The largest series on the use of MR imaging in evaluating equivocal imaging findings was published in 2009. Moy and colleagues retrospectively reviewed 115 MR imaging examinations that were performed after inconclusive mammographic findings: asymmetries without associated microcalcifications (n = 98, 85.2%), architectural distortion (n = 12, 10.4%), and change at prior benign biopsy site (n = 5, 4.3%). MR imaging was performed using T1-weighted fat-suppressed 3-dimensional fast spoiled recalled echo sequence. No suspicious MR imaging correlate was present in 100 (87%) of 115 cases. These negative cases were stable at imaging (either mammography or MR imaging) follow-up, with mean follow-up interval of 34 months. In 15 (13%) of the 115 cases, enhancing masses were identified that corresponded to the mammographic finding. At biopsy, 6 of the 15 masses were malignant. Of these 6 cancers, 4 were seen in one mammographic view only. Although none were identified at initial ultrasound, 2 of the 6 cancers were identified at second-look ultrasound. When compared with mammography, MR imaging had a higher specificity (91.7% vs 80.7%, P = .029), positive predictive value (40% vs 8.7%, P = .032), and accuracy (92.2% vs 78.3%, P = .0052). Because MR imaging identified all 6 cancers, its sensitivity in this series was 100%.

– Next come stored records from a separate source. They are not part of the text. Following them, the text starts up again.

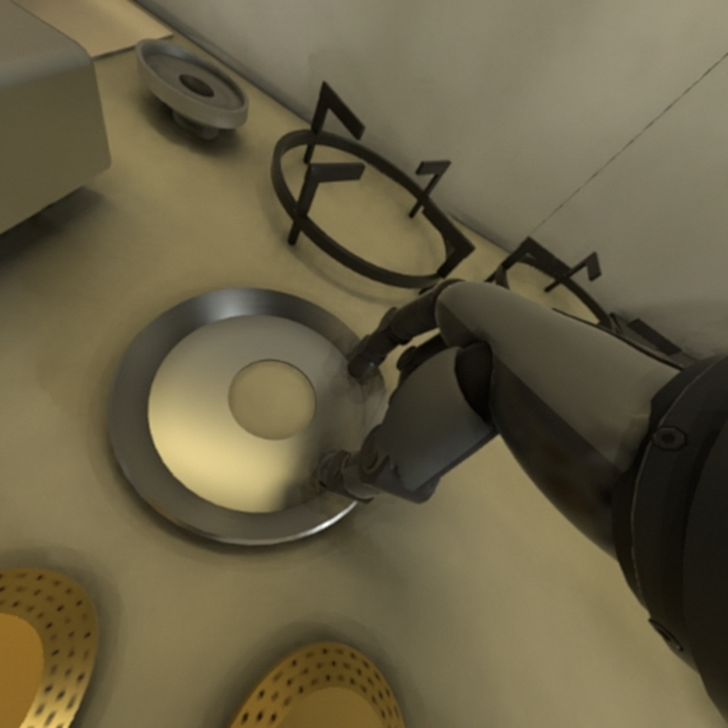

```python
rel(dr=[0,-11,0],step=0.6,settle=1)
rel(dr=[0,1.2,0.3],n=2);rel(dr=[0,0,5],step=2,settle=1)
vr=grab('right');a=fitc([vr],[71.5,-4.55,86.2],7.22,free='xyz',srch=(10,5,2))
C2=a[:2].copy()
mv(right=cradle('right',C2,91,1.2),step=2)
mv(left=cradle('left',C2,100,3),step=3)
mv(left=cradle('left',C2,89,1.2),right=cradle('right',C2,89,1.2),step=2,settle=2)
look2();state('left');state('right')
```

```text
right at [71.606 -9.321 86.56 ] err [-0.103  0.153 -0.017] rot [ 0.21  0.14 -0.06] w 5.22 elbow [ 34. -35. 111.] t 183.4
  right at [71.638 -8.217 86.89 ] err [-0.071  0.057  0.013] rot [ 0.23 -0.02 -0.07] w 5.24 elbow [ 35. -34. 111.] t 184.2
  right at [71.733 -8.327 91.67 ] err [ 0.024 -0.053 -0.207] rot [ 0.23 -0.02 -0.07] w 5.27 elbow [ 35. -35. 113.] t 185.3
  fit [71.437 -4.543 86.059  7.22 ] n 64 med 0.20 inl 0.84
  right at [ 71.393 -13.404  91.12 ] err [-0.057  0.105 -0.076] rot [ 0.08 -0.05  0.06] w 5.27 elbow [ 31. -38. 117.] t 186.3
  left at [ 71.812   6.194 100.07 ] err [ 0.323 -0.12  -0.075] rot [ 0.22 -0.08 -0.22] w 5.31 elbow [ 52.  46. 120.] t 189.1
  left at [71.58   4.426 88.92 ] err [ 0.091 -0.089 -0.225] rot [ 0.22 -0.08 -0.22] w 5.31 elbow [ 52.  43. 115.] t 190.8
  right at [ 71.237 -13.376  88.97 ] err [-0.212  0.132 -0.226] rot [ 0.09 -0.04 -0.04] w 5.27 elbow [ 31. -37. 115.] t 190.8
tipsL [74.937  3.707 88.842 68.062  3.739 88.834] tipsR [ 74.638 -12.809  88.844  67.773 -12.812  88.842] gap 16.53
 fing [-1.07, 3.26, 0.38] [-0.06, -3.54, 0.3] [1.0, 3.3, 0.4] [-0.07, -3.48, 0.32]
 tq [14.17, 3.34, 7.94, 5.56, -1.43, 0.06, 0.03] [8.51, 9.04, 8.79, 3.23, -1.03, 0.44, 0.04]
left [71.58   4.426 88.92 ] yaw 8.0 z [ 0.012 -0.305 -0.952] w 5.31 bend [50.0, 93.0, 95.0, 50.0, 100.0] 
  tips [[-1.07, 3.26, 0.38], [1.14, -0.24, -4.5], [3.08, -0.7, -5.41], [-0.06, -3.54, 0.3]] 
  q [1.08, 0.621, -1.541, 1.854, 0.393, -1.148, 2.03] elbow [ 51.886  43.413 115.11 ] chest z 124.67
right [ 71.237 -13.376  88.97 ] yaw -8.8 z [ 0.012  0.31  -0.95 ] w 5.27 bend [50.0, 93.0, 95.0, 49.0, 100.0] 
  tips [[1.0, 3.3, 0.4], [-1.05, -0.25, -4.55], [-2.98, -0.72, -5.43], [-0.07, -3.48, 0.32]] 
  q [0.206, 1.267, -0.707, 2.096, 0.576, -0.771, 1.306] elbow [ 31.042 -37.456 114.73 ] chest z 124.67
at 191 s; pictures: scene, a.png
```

In contrast to the study by Lee and colleagues, Moy and colleagues excluded cases of mammographic changes at the lumpectomy site because the utility of MR imaging for differentiating tumor recurrence versus surgical scar had already been proven by other published studies. Also excluded were suspicious lesions amenable to mammographic or sonographic localization for biopsy, suspicious calcifications, and questionable findings correlating with palpable lumps. In other words, the study by Moy and colleagues sought to address the utility of MR imaging in evaluating equivocal imaging questions in a cohort in which biopsy was not possible.

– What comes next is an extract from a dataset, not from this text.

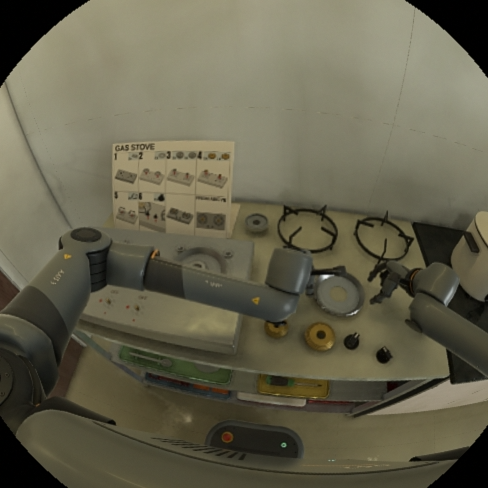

Surgical scars are often associated with spiculation and tissue distortion at mammography, making it difficult to distinguish from tumor, either recurrent after lumpectomy, or new in a site of prior benign surgical biopsy. Ultrasound is often challenging as well, as scars are often associated with significant posterior acoustic shadowing and variable echogenicity and may mimic cancers. Clinical examination is also of limited utility because scarring and tumor may not be discernible when the clinical presentation is induration and palpable thickening.

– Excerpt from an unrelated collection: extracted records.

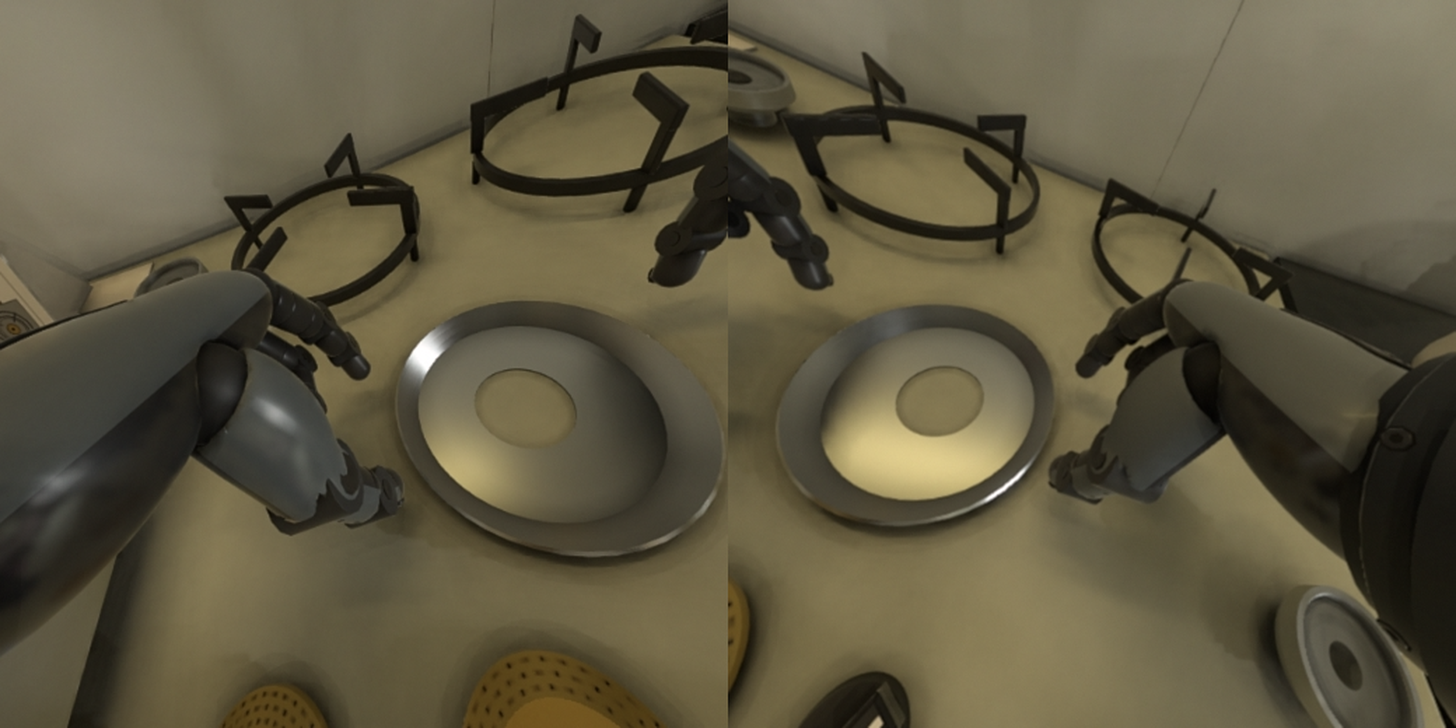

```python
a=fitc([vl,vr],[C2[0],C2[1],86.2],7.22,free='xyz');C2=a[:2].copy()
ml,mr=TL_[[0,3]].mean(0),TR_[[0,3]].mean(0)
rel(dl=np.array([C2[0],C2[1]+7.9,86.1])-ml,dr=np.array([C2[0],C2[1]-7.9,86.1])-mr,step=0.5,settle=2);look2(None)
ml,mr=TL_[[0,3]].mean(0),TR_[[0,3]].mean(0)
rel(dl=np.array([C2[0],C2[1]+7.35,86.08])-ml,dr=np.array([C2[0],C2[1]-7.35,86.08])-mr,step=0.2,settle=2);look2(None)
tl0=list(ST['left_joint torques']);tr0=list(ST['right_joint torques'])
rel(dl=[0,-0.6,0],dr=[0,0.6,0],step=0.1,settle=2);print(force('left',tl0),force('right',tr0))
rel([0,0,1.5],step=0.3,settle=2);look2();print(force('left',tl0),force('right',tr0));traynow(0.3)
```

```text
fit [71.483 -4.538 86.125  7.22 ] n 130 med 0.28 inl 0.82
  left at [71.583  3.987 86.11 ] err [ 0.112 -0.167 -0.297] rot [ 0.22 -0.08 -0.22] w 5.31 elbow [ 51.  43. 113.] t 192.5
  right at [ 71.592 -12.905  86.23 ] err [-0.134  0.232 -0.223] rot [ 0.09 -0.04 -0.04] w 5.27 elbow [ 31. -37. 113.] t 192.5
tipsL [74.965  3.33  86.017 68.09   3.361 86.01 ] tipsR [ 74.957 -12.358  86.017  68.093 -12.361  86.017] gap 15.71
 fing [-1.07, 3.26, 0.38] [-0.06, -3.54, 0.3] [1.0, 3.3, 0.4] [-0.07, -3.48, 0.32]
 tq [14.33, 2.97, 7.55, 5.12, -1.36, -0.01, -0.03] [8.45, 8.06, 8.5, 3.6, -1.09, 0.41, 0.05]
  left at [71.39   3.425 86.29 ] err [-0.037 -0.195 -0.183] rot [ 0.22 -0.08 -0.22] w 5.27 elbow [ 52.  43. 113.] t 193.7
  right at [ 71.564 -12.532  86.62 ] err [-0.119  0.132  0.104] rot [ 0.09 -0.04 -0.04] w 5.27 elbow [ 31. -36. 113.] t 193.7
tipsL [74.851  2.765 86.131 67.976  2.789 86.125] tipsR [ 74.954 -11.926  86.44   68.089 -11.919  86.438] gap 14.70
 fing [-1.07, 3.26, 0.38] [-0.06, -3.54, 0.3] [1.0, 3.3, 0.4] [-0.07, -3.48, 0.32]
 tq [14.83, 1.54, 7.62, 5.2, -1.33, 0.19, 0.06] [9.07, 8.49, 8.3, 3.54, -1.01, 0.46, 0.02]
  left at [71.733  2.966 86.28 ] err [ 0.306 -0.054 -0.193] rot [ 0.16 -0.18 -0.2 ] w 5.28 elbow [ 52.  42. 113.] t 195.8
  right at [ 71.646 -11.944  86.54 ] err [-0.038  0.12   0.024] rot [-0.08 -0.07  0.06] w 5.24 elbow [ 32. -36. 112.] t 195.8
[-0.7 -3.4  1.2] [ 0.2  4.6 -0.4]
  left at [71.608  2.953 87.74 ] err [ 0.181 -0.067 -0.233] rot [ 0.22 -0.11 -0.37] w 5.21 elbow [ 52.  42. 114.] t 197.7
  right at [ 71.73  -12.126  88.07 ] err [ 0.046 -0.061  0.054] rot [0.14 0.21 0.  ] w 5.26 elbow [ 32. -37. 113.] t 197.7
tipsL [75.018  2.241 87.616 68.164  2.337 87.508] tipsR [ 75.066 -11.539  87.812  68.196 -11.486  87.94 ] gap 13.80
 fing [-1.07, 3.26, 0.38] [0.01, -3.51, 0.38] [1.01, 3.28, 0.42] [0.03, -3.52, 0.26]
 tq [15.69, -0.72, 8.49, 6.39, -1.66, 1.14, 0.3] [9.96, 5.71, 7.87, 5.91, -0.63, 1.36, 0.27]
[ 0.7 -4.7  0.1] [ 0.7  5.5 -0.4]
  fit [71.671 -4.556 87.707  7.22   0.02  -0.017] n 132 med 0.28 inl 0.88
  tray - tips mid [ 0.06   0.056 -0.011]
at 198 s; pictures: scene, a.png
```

On the other hand, MR imaging is particularly useful for distinguishing scar tissue from recurrent tumor ( Fig. 6 ). This is one area, among the various equivocal imaging findings, where MR imaging has been proven to be of significant clinical use. If performed and interpreted properly, MR imaging is both sensitive and specific in distinguishing recurrent tumor from surgical scar. Optimal technique is required for this distinction, as kinetic evaluation plays a significant role. In a study of 20 women with suspected tumor recurrence after breast conservation surgery, Kerslake and colleagues found that benign scars enhance slowly and less strongly, whereas tumor recurrence demonstrated rapid, early, and avid enhancement.